Rockville is located in a narrow valley carved out of the sandstone by the Virgin River, the process accelerated by periodic violent flash floods.  The town is flanked on both sides by towering red-rock cliffs several hundred feet high.  In this beautiful but harsh environment the pioneers struggled to grow enough food to survive.    

As a young boy one of Jacob’s chores was taking water to his father, John, as he worked in the fields.  One day while performing this task Jacob discovered a snake stuck in a knothole in a wooden fence.  The snake had eaten a gopher, stuck its head through the knothole, and then eaten another gopher.  The snake was trapped, unable to escape by going either frontwards or backwards. 

Jacob was intrigued by the predicament of the snake.  He knew he needed to be about his work but he couldn’t leave the snake without giving him a good talking to.  So Jacob sat down next to the snake, had a good laugh, and told it that it got exactly what it deserved for being so greedy.                

The Greedy Snake and Debt

Snakes need to eat.  We cannot blame the snake for eating the first gopher.  It is what snakes do to survive.  The greedy snake’s mistake was eating the second gopher after already putting itself in a precarious situation. 
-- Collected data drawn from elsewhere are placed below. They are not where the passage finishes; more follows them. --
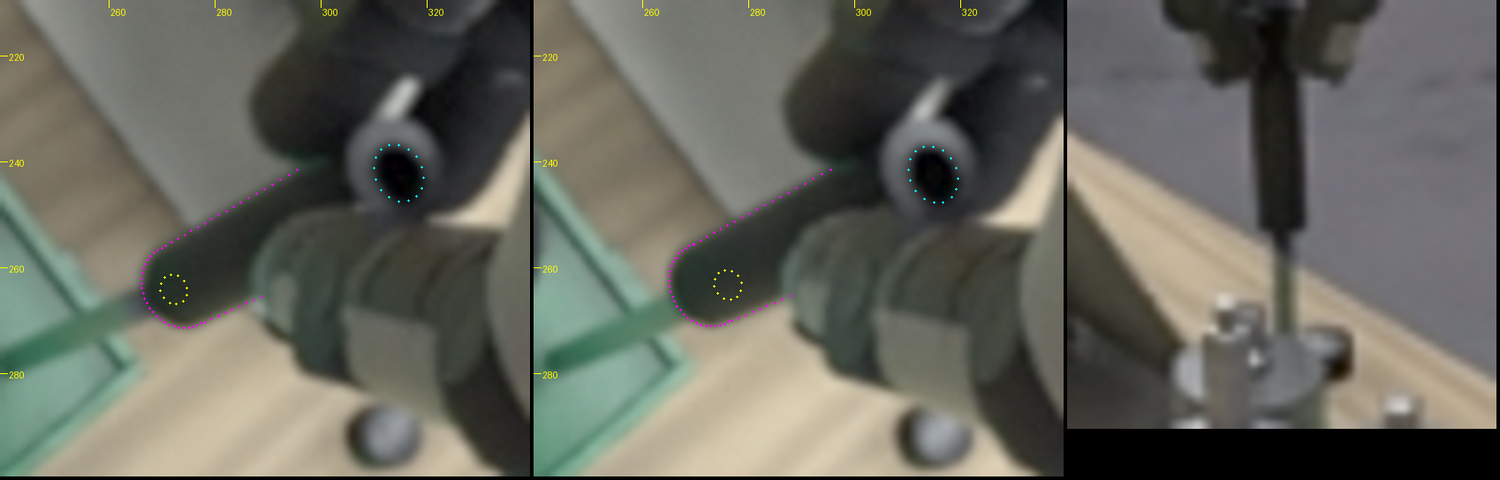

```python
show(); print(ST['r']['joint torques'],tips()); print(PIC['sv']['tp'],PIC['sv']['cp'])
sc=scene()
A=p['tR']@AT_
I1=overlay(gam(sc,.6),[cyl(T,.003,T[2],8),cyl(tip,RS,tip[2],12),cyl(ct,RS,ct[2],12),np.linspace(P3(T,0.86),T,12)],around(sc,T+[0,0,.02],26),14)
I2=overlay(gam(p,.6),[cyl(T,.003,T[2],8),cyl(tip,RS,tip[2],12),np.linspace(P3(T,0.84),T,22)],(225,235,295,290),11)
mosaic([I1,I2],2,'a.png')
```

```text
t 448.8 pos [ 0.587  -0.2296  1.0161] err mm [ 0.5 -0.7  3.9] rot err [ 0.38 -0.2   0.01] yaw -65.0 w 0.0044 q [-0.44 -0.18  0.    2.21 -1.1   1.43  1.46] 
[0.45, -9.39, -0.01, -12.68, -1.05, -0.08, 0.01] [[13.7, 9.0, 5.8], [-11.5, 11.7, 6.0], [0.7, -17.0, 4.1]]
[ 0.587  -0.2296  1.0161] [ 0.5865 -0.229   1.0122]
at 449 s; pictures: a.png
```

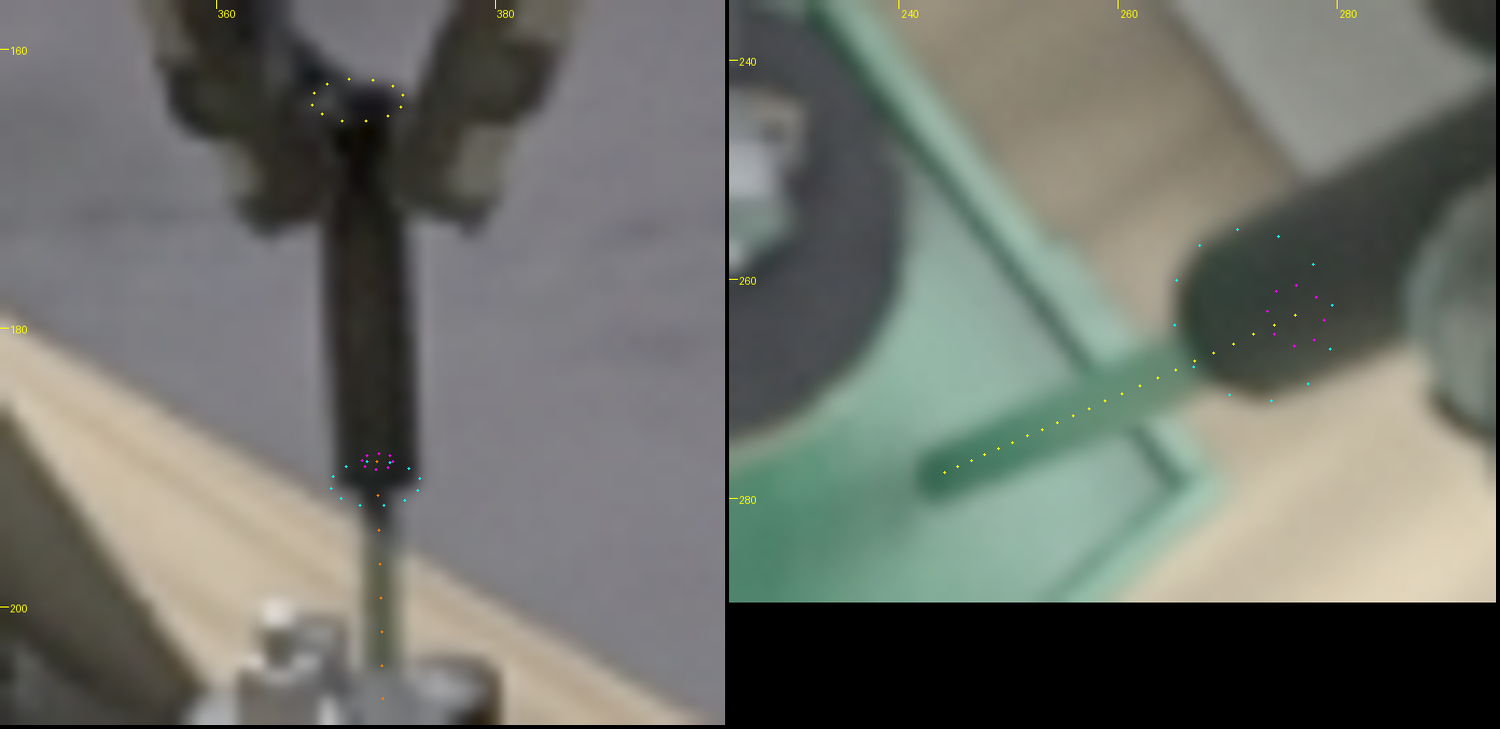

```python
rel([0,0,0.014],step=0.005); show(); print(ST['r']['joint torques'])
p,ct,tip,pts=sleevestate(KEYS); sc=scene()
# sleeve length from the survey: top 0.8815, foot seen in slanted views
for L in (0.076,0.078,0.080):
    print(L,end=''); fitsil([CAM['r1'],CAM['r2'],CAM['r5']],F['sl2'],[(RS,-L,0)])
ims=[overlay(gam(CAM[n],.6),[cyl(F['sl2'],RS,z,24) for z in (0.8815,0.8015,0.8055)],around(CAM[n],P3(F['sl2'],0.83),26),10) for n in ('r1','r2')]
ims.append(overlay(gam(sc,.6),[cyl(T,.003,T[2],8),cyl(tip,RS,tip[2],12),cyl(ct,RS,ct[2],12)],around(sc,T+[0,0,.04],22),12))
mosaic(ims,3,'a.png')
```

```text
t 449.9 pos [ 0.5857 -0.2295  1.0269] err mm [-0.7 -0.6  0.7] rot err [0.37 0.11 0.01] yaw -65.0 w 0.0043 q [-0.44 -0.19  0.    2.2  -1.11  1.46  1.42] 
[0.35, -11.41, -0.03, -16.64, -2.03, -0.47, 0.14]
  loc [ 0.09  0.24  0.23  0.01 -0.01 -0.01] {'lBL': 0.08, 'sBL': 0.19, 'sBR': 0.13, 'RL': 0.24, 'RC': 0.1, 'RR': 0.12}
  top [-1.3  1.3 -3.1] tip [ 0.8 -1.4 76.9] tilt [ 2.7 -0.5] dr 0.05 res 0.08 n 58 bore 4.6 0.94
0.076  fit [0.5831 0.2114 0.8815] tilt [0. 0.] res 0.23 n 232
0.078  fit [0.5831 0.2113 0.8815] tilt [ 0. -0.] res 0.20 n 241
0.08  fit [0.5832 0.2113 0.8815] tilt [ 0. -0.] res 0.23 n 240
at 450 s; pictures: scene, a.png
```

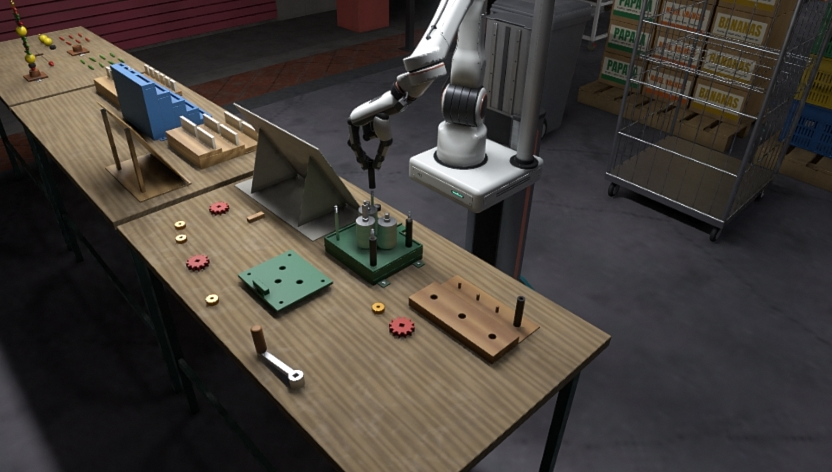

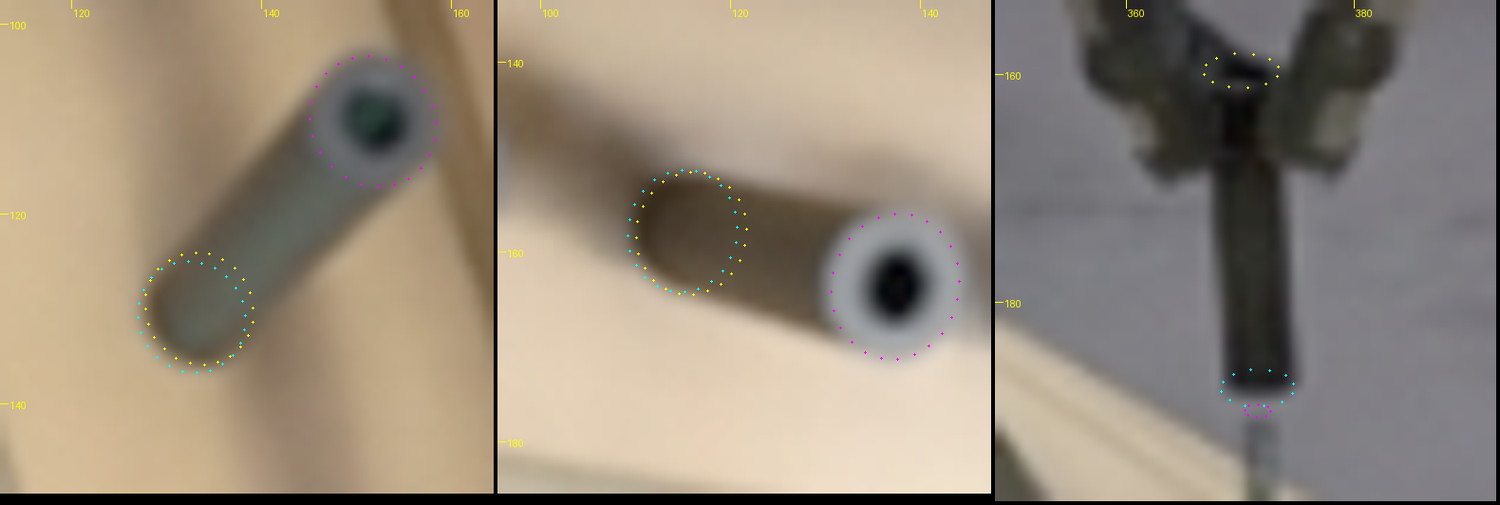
So it is with debt.  All debt takes away some future freedom.  And yet most of us will have to use debt at some point in our lives in order to reach worthy objectives like buying a house or getting an education.  The key is to avoid going into too much debt for these necessities, and then to avoid compounding the problem with credit card debt after already placing ourselves in a dangerous spot.  If we are not careful we can easily find ourselves trapped like the greedy snake; stuck in a debt knothole and unable to escape by going either frontwards or backwards.     

Remember the Greedy Snake

Jacob Heathcote Langston never forgot the lesson he learned as a young boy from the greedy snake, and he passed the story on to his children.  The story reached me through his daughter (my grandmother), Sarah Langston White Adams, in an oral history she did several years before her death.      

I have since shared the story with my children, so several generations of our family have benefited from the painful lesson learned by the unfortunate snake.  And so I pass it on to you.  The next time you are tempted to take on too much debt recall the vivid image of the greedy snake, trapped in the knothole, and stop yourself before you eat the second gopher.      

  2 comments for “The Greedy Snake: A Debt Parable

  1. Kirk P.
    February 11, 2014 at 4:26 pm

    Cool story. I like the analogy and the visual that it creates.

    • Brent Esplin
      February 11, 2014 at 5:12 pm

      Thanks Kirk. Glad you enjoyed it. I have always loved that story. The visual image of the snake caught in the knothole with my great-grandfather preaching to him always makes me laugh, and it is a great reminder of the dangers of too much debt.